Both were likely casualties of malaria or some other infectious disease, said Prakash, an assistant professor of bioengineering. The photo serves as a tragic reminder of the toll in Africa of such diseases, which Prakash is fighting through his lab's efforts to develop low-cost diagnostics. He was most recently in Africa last November to evaluate some of his inventions.

"Being in the field gives meaning to working in global health," Prakash said. "It teaches you empathy, a driving force so strong that it transforms ideas into actions."

His latest invention is an electromagnetic patch able to noninvasively detect parasitic worms. To help test it, Prakash and co-investigator Judy Sakanari, PhD, a research pathologist at the UC-San Francisco, received a $100,000 Grand Challenges Explorations award from the Gates Foundation.

The first prototypes will be used to detect the worm that causes onchocerciasis, or "river blindness," which afflicts approximately 37 million people in Africa, Yemen and Central and South America. Transmitted through repeated bites of blackflies, it is a major cause of preventable blindness.

Current diagnostic methods require the use of expensive ultrasound equipment to determine whether parasitic worms are alive under the skin or inside lymph nodes.

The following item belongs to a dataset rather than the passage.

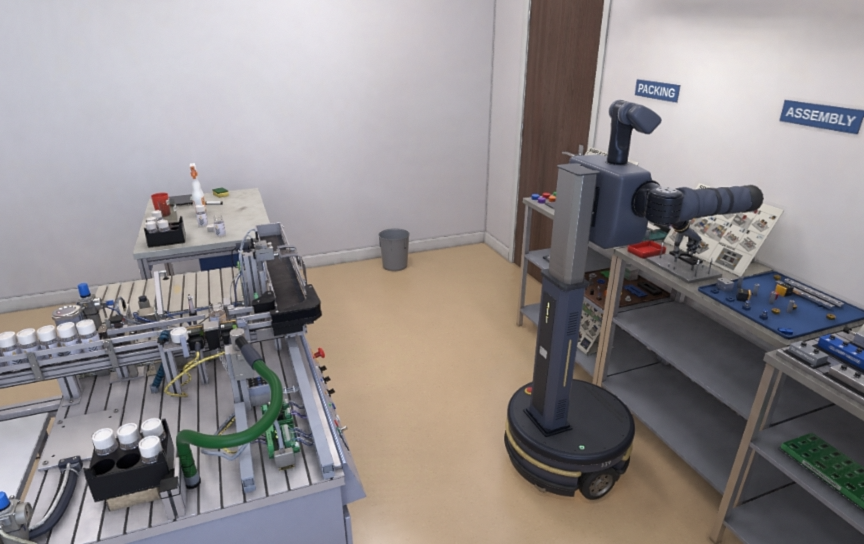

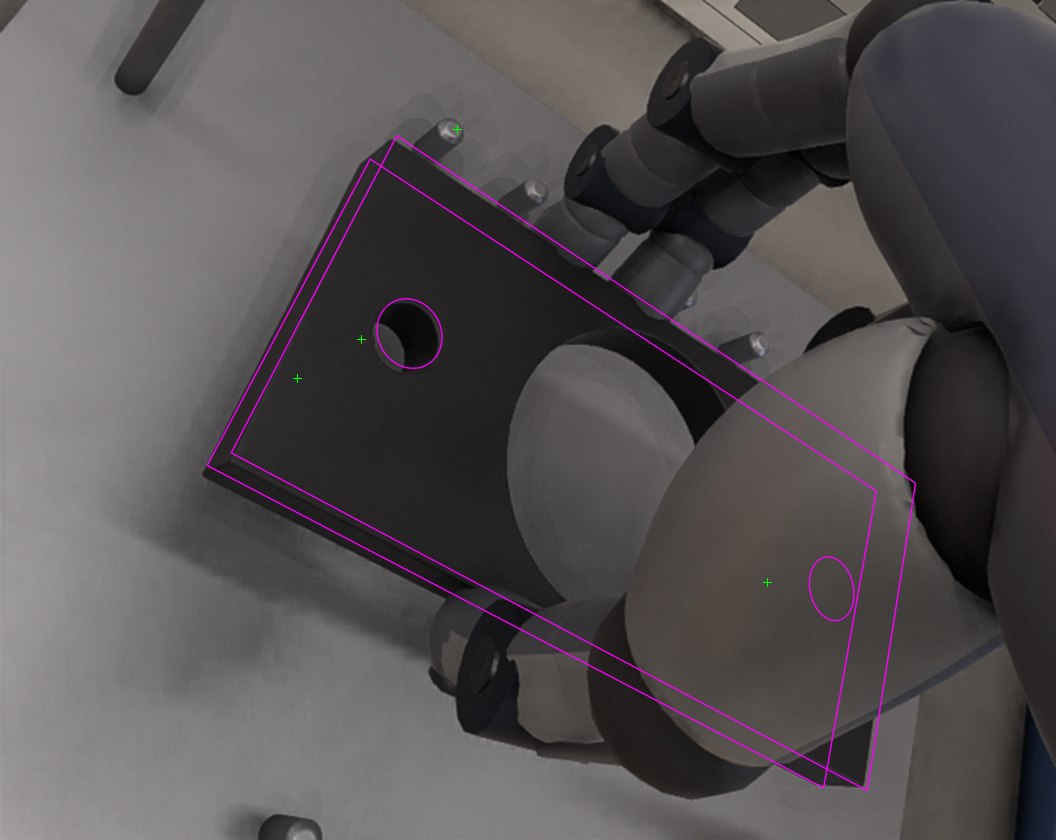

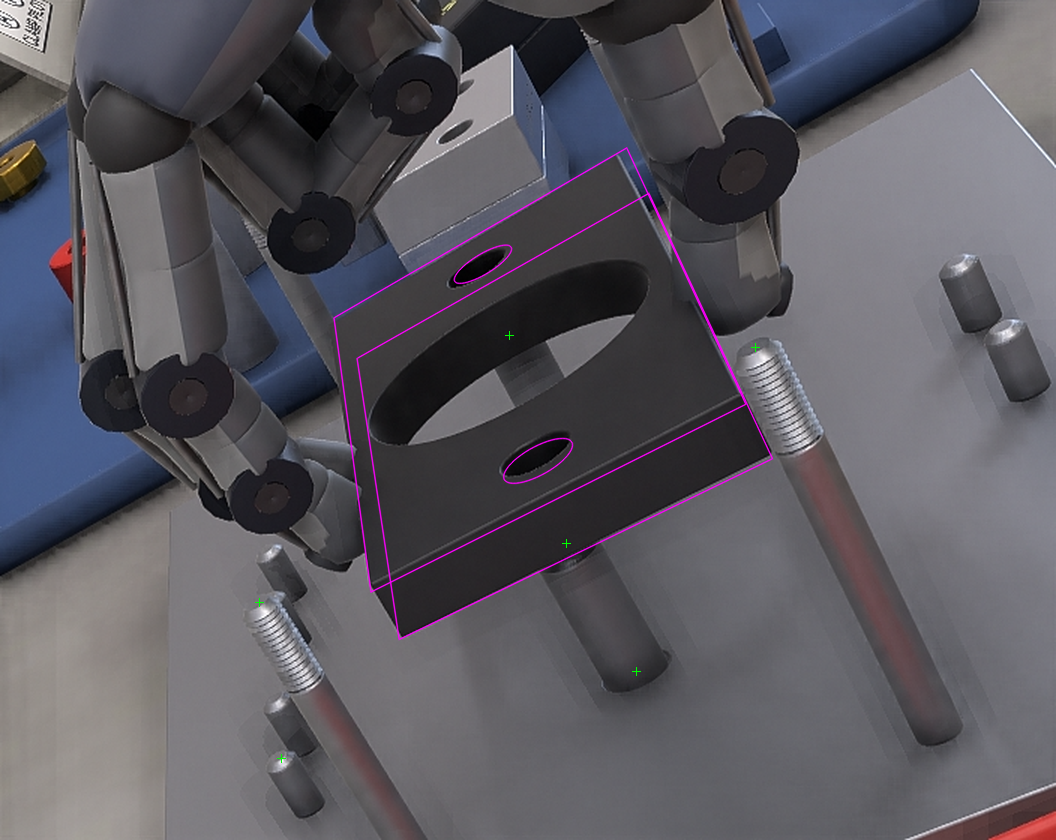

Prakash's more frugal design consists of a Band-Aid-sized patch embedded with a sensor to detect minute electrical changes when worms wiggle under the skin or form calcified cysts. He expects that the final device will cost less than $10 and will be easier to use in rural settings.

On the same trip, Prakash and Jim Cybulski, a Stanford PhD student in mechanical engineering, were working to clinically evaluate Foldscope, an inexpensive microscope made of folded paper that is being mass-produced and used for diagnosing diseases like malaria, schistosomiasis, African sleeping sickness, tuberculosis and various filarial diseases. The Foldscope project is funded by Spectrum, the Stanford Center for Clinical and Translational Research and Education, and C-IDEA, Stanford's Consortium for Innovation, Design, Evaluation and Action. (In addition, Cybulski recently was awarded a Global Health Equity Scholars Fellowship, funded by National Institutes of Health, for field testing the device.)

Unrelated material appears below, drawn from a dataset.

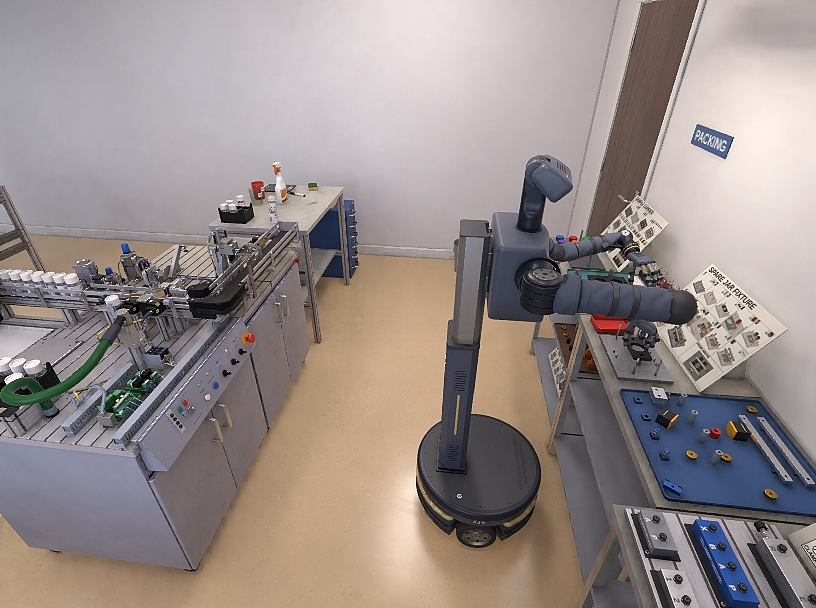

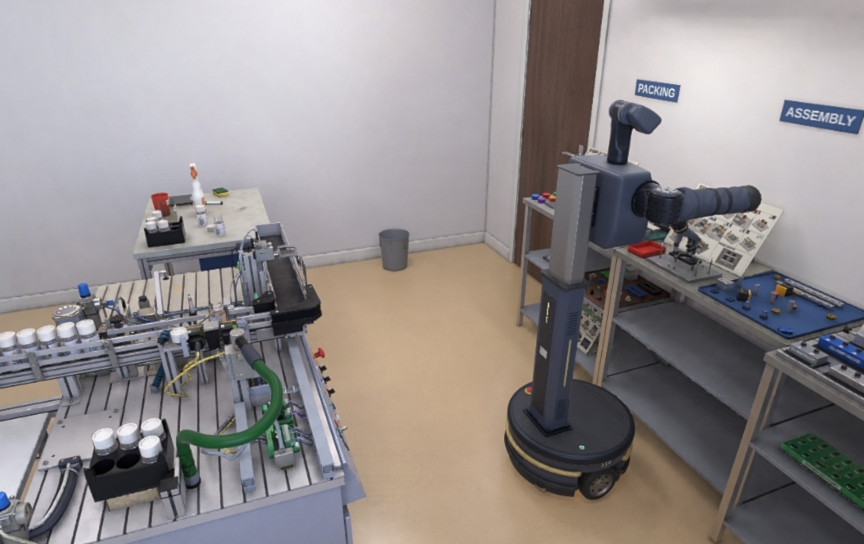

The magnitude of the malaria problem in Uganda, which has one of the highest rates of infected mosquitoes in the world, became crystal clear during their trip.

"There was one hut where we trapped 400 mosquitoes in one night," Prakash said. "And some public health centers that we visited had almost 100 malaria cases per day, with mothers of large families bringing in at least one child a week for testing."

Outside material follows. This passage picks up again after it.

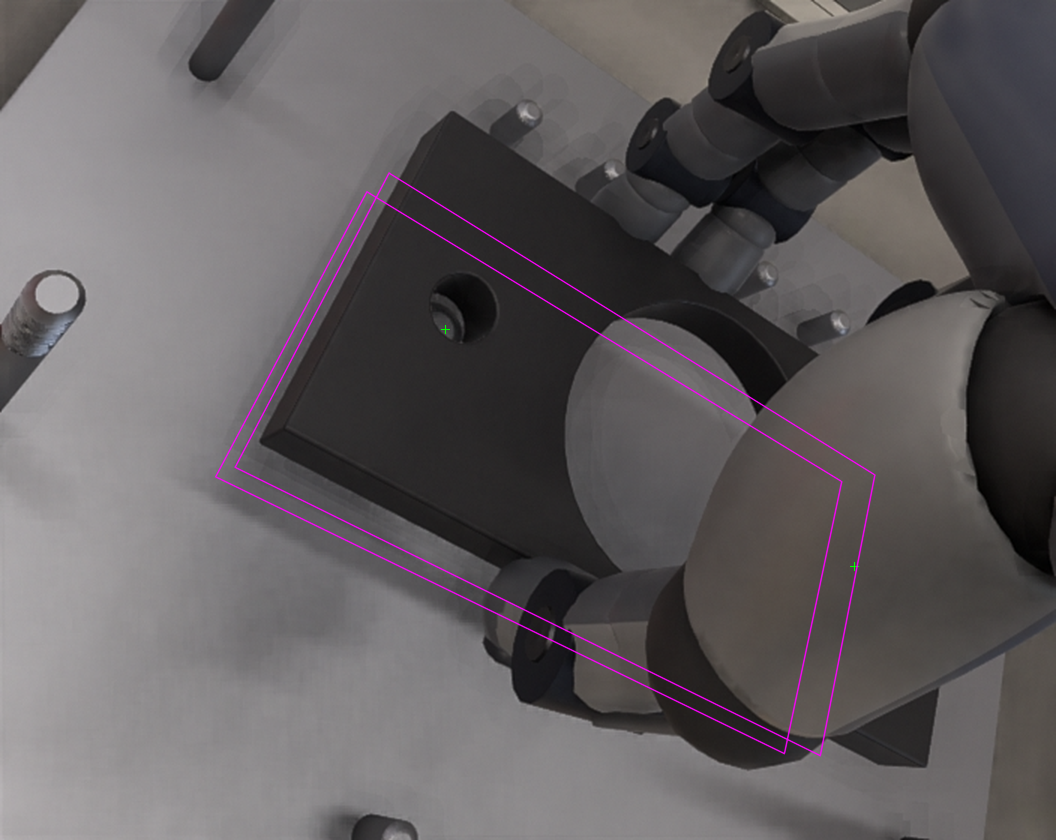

The Grand Challenges Exploration initiative, sponsored by the Bill & Melinda Gates Foundation, is designed to fund innovative ideas to address persistent global health and development problems. Winners in this round had to demonstrate, in just two pages, a creative idea critical to global health, such as next-generation condoms, ways to help female farmers in the developing world and new interventions for neglected tropical diseases. Prakash's idea for the electromagnetic patch was chosen from among 2,700 proposals that spanned 14 countries.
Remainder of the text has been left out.